With its sweep of the Mountain Pacific Sports Federation regular season complete, the No. 1 UCLA men’s water polo team will start as the top seed at the MPSF Championship Tournament, which starts on Friday at Long Beach State.

The Bruins will either play the No. 7 University of the Pacific Tigers or the No. 12 UC Santa Barbara Gauchos, who will face off in a play-in game early Friday morning before the winner takes on the Bruins at 3 p.m.

UCLA beat Pacific twice and UCSB once earlier this season, including a 15-6 blowout against Pacific during the NorCal Classic in September.

The prospect of facing an unspecified opponent doesn’t particularly faze coach Adam Wright.

“We don’t know who we play until the day we play. It comes down to not what they do, but what we do,” Wright said.

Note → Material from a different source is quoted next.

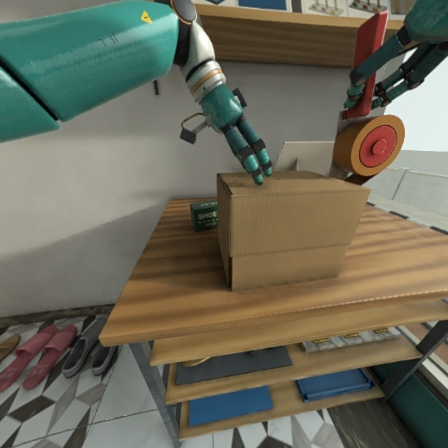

The team has spent a lot of time working on exactly what they will do. Practice on Wednesday night stretched well past its scheduled ending time as Wright made the team run plays at the net until he was satisfied with both offensive and defensive performances.

The last time UCLA swept the MPSF regular season was on the way to the team’s last NCAA title in 2004. Last year, UCLA entered the tournament as No. 3 in the country, but fell to Stanford in the semifinals and Pacific in the third-place game to finish fourth in the conference and without a bid for the national tournament.

After last year’s performance, the team is optimistic that they can improve. Wright said the team jumping in the pool on Friday is very different to the one that fell in last year’s postseason.

Senior attacker Paul Reynolds said that while the team feels ready, they would still be focusing on improvement through their last practice on Thursday night.

One constant between those two teams, however, is the lineup of older members on the team. Reynolds played in last year’s tournament and said he knows what this weekend entails.

“I know what to expect. (I’ll still) treat it the same way,” he said, adding that he felt his experience would bolster the team over the weekend.

Younger members of the team are also expected to make contributions. Facing his first collegiate postseason, freshman utility Alex Roelse believes the level of play at the conference tournament will exceed anything he’s faced so far this season.

“I think it’s gonna be more intense. You have to be prepared from the first minute to the last minute for three straight days,” Roelse said.

If UCLA wins its first game, it will play the winner of the Long Beach State versus California game. Those two teams are tied for fourth nationally, although Long Beach is seeded higher due to a better conference record. UCLA has also beaten both teams this season, with a 16-8 win against Long Beach last weekend sealing the Bruins’ perfect conference record.

Statistically, the Bruins are at or near the top of the MPSF by a number of measures. The team has only allowed 5.30 goals per game, led by sophomore goalkeeper Garrett Danner’s 6.05 goals against average, both of which are top in the conference.

On offense, the Bruins have scored an average of just over 15 goals per game, placing them third in the conference. And, thanks in part to a packed schedule that had more games than any other MPSF team, the Bruins’ 25 wins puts them above the rest of the conference.